Last year, I had the pleasure of researching and writing up the history of Apalachicola’s Grady family for descendant Kathy Willis, who recently passed away. She shared some wonderful stories with me, and I was able to fill in some blanks for her. Together, we scratched our heads over a couple of mysteries, notably the following.
Just when and why a man named St. Clair Hartman came to Apalachicola is unclear.
He married Jennie Tompkins in 1854 in Scottsville, Virginia, where they lived on a 270-acre farm, but over the next 30 years, they and their daughters, Alice and Sallie, moved around a lot. In 1860, Hartman was in Richmond, Virginia working in the “manufacture of guano” (bat fertilizer), in 1870, he was a farmer in Lovingston, Virginia, and in 1880, he was in Newnan, Georgia, employed as a “commercial traveler” or traveling salesman.

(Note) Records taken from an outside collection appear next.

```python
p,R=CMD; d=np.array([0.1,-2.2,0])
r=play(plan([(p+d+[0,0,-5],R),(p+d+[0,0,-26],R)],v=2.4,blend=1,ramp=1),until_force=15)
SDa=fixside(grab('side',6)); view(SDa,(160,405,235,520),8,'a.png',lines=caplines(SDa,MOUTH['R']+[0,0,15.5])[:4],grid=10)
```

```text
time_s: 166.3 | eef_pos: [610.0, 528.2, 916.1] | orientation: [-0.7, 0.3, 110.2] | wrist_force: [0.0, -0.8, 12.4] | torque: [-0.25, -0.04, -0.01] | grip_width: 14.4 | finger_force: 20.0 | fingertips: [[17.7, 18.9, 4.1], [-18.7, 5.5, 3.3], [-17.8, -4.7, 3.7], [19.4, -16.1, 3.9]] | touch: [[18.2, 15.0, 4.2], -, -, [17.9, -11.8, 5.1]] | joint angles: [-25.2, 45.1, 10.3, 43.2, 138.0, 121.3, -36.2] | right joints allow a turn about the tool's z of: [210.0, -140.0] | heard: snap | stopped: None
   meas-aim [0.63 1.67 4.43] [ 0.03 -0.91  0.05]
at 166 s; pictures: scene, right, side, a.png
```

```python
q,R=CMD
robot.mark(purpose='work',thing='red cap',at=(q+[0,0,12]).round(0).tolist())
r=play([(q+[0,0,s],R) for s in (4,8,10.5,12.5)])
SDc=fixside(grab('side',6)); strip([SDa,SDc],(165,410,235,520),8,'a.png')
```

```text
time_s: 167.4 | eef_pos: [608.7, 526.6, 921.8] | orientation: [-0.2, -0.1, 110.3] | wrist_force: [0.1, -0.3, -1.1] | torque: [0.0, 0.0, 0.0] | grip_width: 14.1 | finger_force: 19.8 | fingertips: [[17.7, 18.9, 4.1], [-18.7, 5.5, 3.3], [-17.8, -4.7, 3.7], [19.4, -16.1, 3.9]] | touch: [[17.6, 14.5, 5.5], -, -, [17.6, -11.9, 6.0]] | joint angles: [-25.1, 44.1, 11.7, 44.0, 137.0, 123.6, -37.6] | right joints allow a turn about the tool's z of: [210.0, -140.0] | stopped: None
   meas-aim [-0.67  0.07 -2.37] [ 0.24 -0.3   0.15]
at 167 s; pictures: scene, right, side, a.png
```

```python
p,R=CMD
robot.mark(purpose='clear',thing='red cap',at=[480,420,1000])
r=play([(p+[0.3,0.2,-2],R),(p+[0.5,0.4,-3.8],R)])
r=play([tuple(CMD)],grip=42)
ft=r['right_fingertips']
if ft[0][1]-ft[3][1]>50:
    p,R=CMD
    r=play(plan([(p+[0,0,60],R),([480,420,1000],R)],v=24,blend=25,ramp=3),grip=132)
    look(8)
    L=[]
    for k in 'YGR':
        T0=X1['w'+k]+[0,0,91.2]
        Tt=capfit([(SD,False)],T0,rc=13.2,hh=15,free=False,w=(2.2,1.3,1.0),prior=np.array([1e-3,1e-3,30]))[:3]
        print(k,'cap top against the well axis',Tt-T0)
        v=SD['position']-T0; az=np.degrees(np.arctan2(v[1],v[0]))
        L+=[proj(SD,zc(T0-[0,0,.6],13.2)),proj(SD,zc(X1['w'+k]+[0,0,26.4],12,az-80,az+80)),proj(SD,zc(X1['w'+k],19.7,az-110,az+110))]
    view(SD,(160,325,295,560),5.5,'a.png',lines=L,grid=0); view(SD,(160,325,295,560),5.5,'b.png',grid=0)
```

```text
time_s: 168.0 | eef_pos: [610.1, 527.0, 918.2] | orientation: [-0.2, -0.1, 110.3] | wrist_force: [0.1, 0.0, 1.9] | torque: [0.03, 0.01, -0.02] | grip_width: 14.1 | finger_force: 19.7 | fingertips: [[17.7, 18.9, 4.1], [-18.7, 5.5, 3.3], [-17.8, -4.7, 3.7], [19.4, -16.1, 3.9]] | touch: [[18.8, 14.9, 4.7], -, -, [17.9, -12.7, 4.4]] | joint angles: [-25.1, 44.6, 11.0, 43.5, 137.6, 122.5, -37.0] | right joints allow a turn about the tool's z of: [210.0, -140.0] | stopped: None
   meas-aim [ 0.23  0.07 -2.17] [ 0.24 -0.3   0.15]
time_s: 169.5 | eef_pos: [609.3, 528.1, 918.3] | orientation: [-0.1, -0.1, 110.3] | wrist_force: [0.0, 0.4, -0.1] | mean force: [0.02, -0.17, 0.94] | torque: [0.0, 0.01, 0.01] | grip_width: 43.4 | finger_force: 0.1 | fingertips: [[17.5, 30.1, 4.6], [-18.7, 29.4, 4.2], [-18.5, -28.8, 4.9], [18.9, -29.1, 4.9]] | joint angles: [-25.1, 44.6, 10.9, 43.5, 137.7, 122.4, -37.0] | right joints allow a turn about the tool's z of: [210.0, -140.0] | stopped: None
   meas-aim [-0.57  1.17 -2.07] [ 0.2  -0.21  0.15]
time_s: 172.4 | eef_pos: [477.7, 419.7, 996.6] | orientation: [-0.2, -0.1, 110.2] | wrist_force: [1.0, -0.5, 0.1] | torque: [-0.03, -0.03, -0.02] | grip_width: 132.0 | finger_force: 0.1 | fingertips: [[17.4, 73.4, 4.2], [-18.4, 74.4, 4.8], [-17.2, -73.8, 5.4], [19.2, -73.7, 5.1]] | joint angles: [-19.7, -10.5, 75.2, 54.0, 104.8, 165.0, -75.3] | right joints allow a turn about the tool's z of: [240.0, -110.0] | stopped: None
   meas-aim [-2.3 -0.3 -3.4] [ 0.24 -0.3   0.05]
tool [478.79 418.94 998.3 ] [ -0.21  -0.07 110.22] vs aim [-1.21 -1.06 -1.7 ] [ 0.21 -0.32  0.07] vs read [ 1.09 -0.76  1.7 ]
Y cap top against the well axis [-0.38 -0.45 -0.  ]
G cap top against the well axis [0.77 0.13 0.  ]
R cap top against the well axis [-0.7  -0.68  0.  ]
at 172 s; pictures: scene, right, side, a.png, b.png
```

Shortly after their stint in Georgia, the Hartman family came to Apalachicola where Jennie, only 53 years old, died in August 1883. In September of the following year, Alice St. Clair Hartman married the up-and-coming local businessman, John E. Grady, and a week later, her sister Sallie married Jacinto V. Pereira, a new arrival like herself. Alice soon became pregnant, but both she and her baby died when she developed puerperal fever. Alice was laid to rest next to her mother in Chestnut Cemetery. John Grady never remarried, and St. Clair Hartman continued to live and work in Apalachicola - he was Inspector of Dredging in 1890 – until his death from “la grippe” in 1897.
Sallie Hartman’s father who was always changing careers and geographic locations may have had some issues, as we say these days, but Sallie’s husband, Jacinto Valentine Pereira, was an even more complex - and more perplexing - character. His “official” bio, reiterated in several early 20th century editions of Who’s Who in Finance and Banking, reads as follows:
Research corroborates some, but not all, of this rendition of Pereira’s story. For example, no record is found of his Liverpool business, his arrival in the United States, or his time in Georgia. The first mention of Jacinto Pereira in this country is in Apalachicola on an 1883 list of Advent communicants at Trinity Church. He soon gained a certain social standing as evidenced by his 1884 marriage to Sallie Hartman, his election to Trinity’s Vestry, and his relationship with the Grady family.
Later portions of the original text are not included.